IS – Alguns problemas apontados por capoeiristas no Tocantins sobre o esporte no Estado é a prática de auto titulação pelos praticantes. Por exemplo, o capoeirista se auto intitula mestre de capoeira, sendo que estaria em um nível inferior, só para conseguir com mais facilidade emprego como professor de capoeira. Seria importante fazer o controle da qualidade dessa capoeira?

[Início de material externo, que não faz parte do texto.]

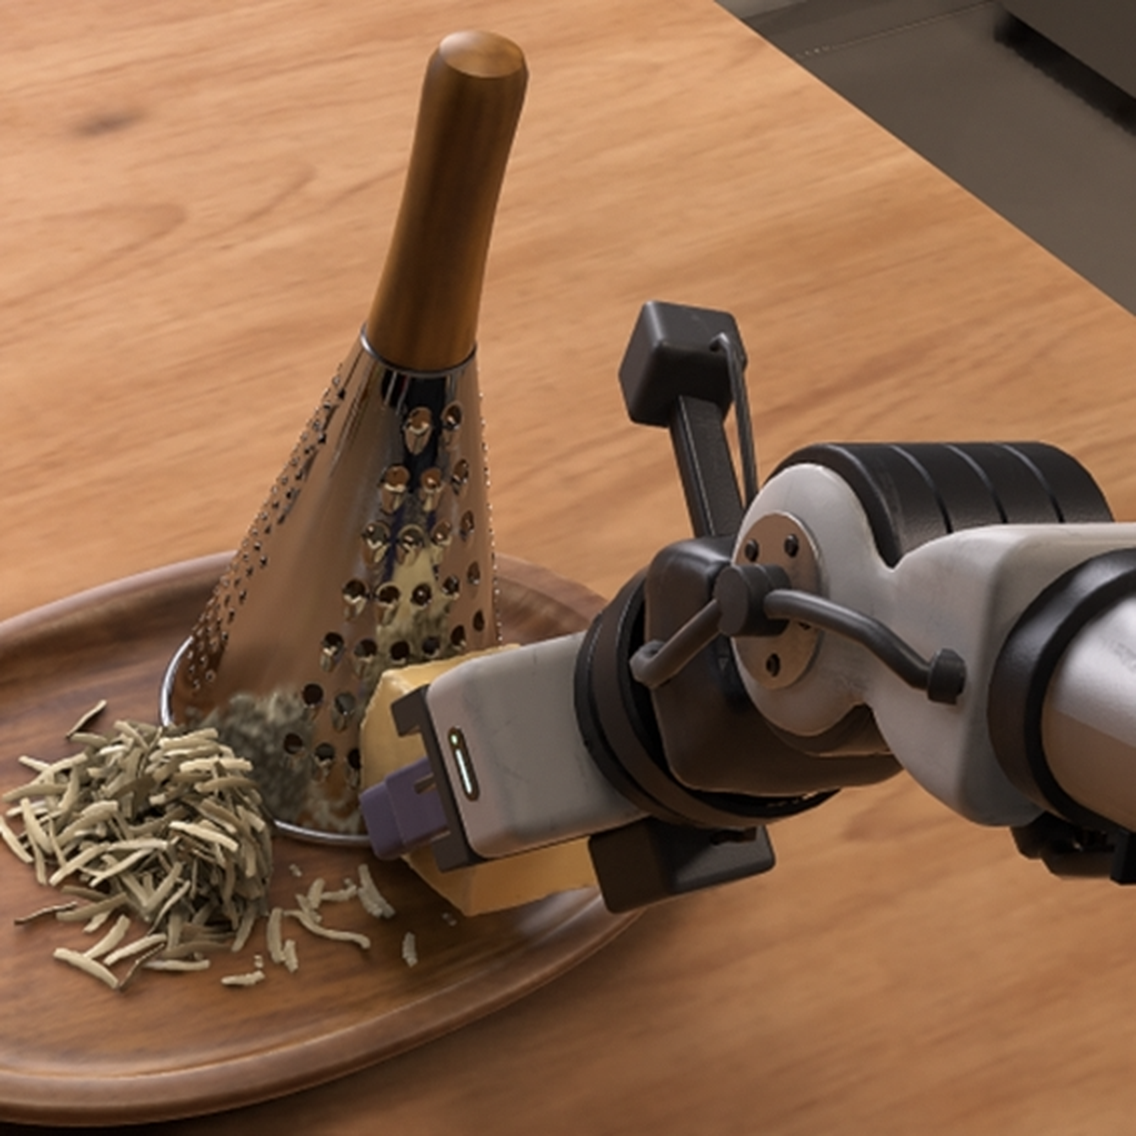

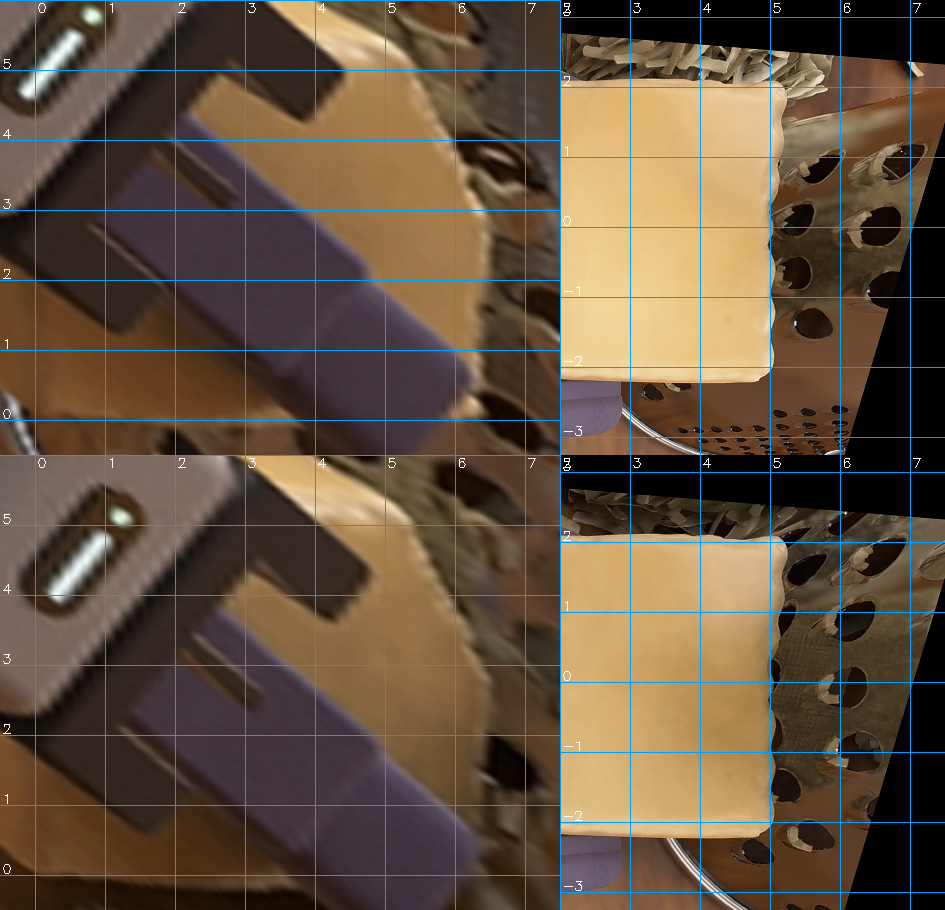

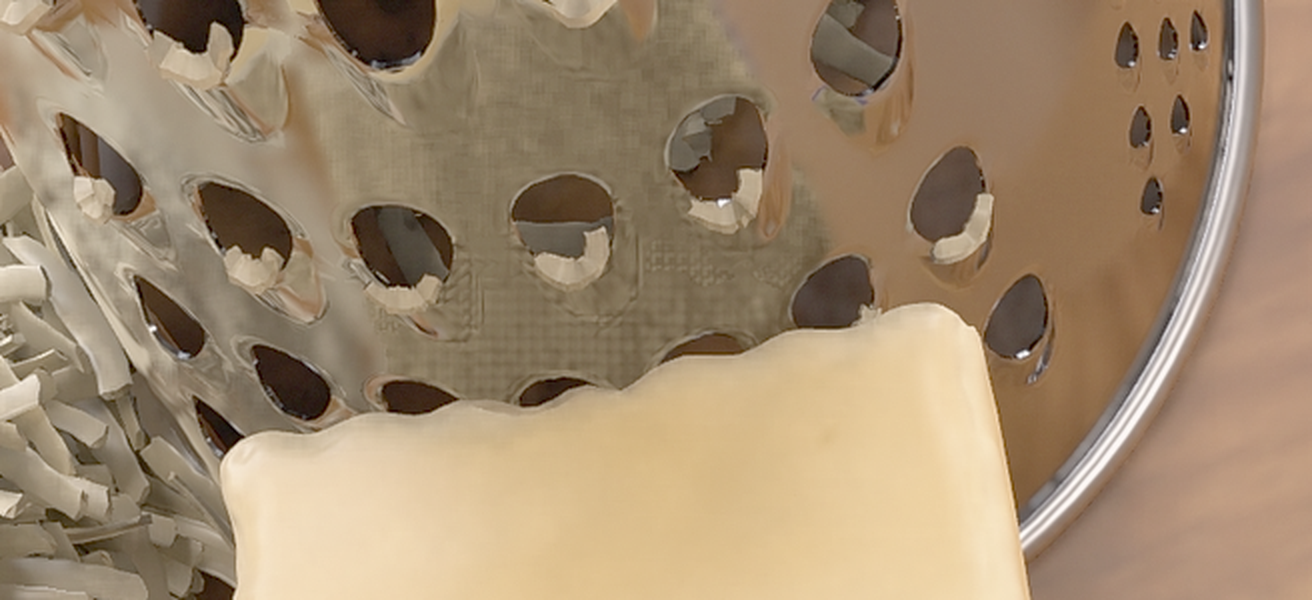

Squisito – Só é possível pensar em regulação no momento em que a sociedade se envolver com a capoeira. Porque o envolvimento que a sociedade tem com a capoeira é muito periférico. A pessoa é diretora de uma escola e conhece um capoeirista qualquer, aí ela o convida pra fazer uma apresentação. Então ela leva meia dúzia de pessoas, joga lá e você olha aquilo e acha que o cara sabe tudo de capoeira. Então ela o convida para dar aula em uma escola. Então a sociedade ainda pensa na capoeira como uma coisa que é uma manifestação desorganizada... de uma molecada que se reúne para fazer nada e dali muitas vezes saem alguns que são perigosos. Uma vez cheguei em Fortaleza para falar em uma entrevista ao vivo. A gente estava fazendo um evento em Fortaleza e o tema do evento era “Capoeira contra as drogas e a violência”. Quando a gente entrou na cena do programa, um programa com muita audiência, um espectador queria fazer uma pergunta no ar. Então colocaram o cara no ar falando assim: “Como que vocês querem falar de paz na capoeira se o próprio professor do meu primo quebrou o queixo dele em dois lugares e mandou ele para o hospital? Que paz é essa que vocês querem?!” Essa pergunta foi à queima roupa, no programa ao vivo! Então eu falei que a única coisa a fazer é mudar de professor. Existe opção! Agora se você prefere escolher um cara valentão para ensinar seus filhos, seu primo. É uma escolha sua! Mas eu garanto para você que existe opção. Só depende do seu nível de informação. Se você vai colocar o seu filho para aprender alguma coisa, procure saber com quem ele está aprendendo.